Swiss beef up measures to contain Sars

Travellers from Sars-infected countries will have to give their details Keystone Archive

Switzerland is stepping up efforts to prevent the spread of the deadly Sars pneumonia virus, including tougher airport checks.

This content was published on April 28, 2003 - 15:02

From next week, all passengers flying into Switzerland from Sars-infected countries will have to fill out a questionnaire listing their travel details.

Sars (Severe Acute Respiratory Syndrome) broke out in China last November, but has since spread to more than 20 countries. To date, the disease has killed at least 326 people and affected more than 5,000.

As the death toll from the virus continues to rise worldwide, health officials have warned of the potential catastrophic effects on the economy if Sars is allowed to spread to Switzerland.

On Monday the Federal Health Office announced that travellers arriving at Zurich and Geneva airports from affected countries would have to fill out a questionnaire upon arrival.

They will have to give details of where they have come from and where they will be staying during their time in Switzerland.


Pierre-Alain Raeber, head of infectious diseases at the Federal Health Office, told the "Le Temps" newspaper that the information would help the Swiss authorities to trace people in the event of an infection.

Should visitors show symptoms of the illness, they will be referred to a doctor.

They will also be issued with information leaflets in Chinese, English, French and German, explaining what steps need to be taken if they fall ill.

Finally, a special hotline has been set up to answer travellers' questions.

The measures come two days after Asian health ministers agreed to pre-travel checks of passengers leaving Sars-infected countries, in line with recommendations issued last week by the World Health Organization.


At the weekend Thomas Zeltner, director of the Federal Health Office, warned that the virus was a major problem that could last for months, if not years.

Zeltner said he would propose tough new measures to the government this week in a bid to stop Sars spreading.

Switzerland has registered ten suspected cases of Sars.
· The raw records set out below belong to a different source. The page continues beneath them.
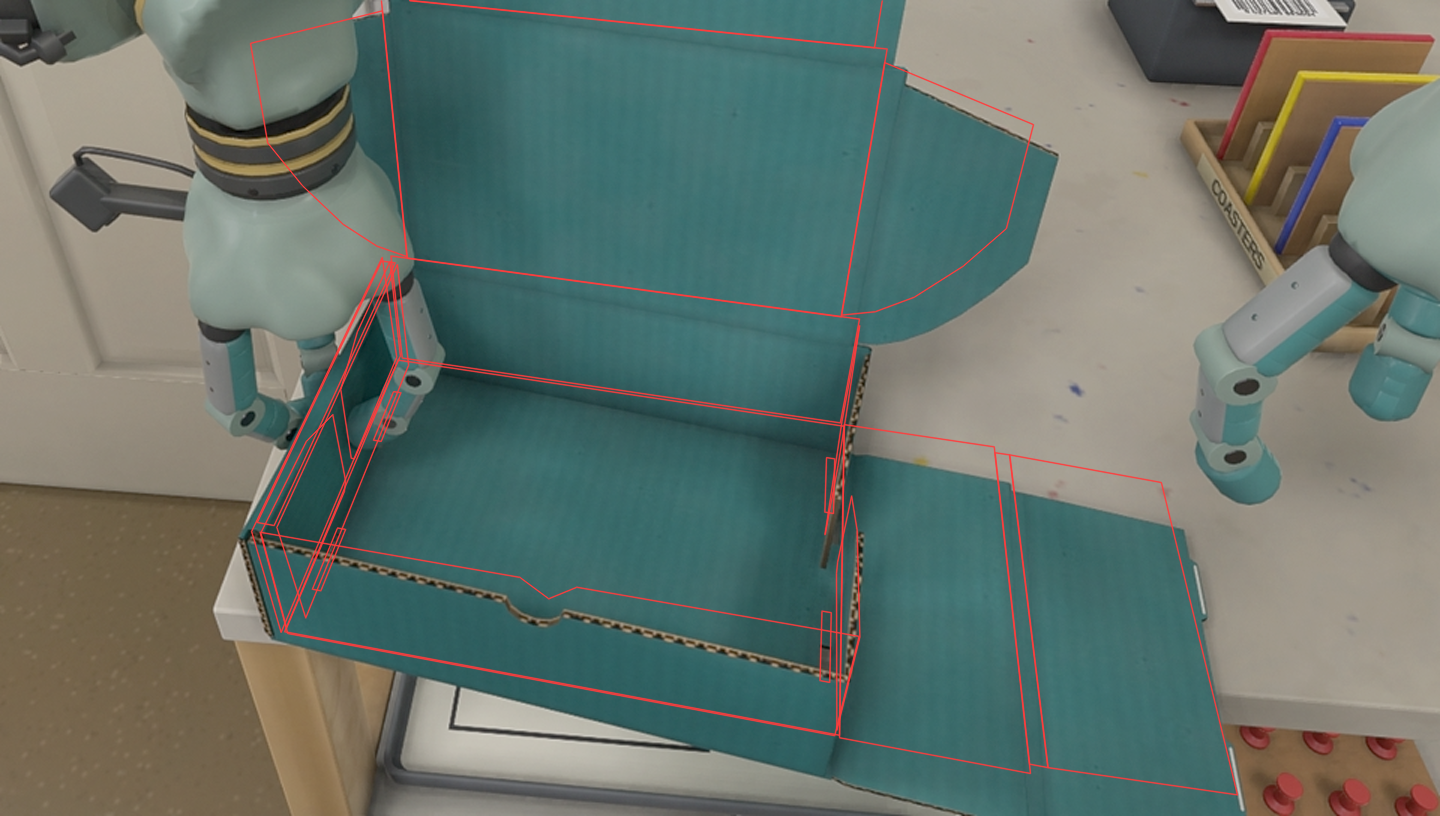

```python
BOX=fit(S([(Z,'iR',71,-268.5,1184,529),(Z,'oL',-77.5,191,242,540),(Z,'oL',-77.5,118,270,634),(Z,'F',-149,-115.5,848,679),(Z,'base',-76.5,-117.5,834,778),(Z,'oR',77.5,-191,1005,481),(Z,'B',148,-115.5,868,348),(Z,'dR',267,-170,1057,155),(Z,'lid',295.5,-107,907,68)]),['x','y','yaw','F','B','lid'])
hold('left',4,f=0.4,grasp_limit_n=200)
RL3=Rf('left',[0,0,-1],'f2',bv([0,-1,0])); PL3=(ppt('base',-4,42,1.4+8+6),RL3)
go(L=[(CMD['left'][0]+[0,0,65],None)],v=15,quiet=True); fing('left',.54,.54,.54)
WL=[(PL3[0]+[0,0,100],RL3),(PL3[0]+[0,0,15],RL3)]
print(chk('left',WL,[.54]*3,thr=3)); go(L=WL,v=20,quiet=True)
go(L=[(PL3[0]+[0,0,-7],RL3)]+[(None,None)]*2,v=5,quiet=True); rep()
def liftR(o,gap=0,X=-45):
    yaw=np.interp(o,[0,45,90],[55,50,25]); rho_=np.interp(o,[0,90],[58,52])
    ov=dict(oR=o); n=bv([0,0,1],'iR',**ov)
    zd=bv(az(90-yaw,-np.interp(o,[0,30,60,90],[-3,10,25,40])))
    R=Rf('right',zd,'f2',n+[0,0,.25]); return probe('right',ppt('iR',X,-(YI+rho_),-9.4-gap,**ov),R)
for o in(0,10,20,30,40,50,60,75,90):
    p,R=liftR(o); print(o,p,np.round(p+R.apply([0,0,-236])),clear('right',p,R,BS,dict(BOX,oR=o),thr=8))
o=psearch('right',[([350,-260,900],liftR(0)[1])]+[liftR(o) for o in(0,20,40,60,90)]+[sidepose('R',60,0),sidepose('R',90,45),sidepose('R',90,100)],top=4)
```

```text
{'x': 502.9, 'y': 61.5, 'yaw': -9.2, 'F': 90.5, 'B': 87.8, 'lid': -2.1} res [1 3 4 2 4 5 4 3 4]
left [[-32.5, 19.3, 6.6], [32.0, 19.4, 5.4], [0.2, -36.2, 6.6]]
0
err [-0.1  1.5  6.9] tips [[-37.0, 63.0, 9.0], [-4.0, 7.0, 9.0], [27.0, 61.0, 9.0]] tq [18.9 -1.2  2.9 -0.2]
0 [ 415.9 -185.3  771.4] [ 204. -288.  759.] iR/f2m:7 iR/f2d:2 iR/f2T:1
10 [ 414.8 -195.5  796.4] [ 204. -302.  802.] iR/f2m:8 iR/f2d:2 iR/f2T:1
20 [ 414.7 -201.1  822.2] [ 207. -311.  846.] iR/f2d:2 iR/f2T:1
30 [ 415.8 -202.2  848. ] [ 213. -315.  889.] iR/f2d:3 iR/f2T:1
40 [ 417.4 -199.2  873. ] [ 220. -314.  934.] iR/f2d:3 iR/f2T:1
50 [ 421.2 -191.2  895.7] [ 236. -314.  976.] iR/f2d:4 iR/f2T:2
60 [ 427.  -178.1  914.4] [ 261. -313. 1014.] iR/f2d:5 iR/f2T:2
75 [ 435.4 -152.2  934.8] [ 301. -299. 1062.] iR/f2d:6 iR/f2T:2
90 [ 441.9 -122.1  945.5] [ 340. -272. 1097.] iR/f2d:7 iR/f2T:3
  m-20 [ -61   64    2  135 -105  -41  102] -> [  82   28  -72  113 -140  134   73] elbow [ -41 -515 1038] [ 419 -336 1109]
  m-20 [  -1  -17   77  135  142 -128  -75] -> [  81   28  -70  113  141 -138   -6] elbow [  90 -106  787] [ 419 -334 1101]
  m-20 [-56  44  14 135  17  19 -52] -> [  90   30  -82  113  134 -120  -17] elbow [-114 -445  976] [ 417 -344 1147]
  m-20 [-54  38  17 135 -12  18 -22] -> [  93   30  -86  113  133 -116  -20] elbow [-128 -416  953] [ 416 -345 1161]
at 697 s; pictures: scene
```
All of them are being analysed in laboratories, but there has been no confirmation of the virus in Switzerland so far.

The health office has ten people working full time on researching the disease and has set aside SFr150,000 ($110,000) per month to fund the work.


On Monday the Swiss pharmaceutical company, Roche, announced that it was hoping to launch a diagnostic test for the virus by the end of July.

Scientists at the world's biggest diagnostics group are trying to develop test kits and drugs to treat the flu-like illness.

"We are developing now a Sars-specific test. We believe this will be developed by the middle of June and will be on the market by the end of July," said spokesman Alexander Klauser.

Some areas of the Swiss economy, notably its national airline Swiss, have already been hit by the Sars crisis.

In mid-April, Swiss announced it would cancel a large chunk of its short and long haul flights, after the Sars virus, and the war in Iraq, caused a slump in ticket sales.

The seat load factor on Swiss flights to China, Hong Kong, Thailand and Singapore - where most cases of the virus have been reported - dropped from 86 per cent last April to 59 per cent over the past two weeks.

swissinfo with agencies

Key facts

Sars first broke out in China last November, but has since spread to more than 20 countries.
To date, the virus has killed at least 326 people and sickened more than 5,000.
Switzerland has registered ten suspected cases of Sars, none of which have been confirmed to date.
The Federal Health Office has a team of ten full-time staff researching Sars, and has dedicated SFr150,000 ($110,000) to fund the work.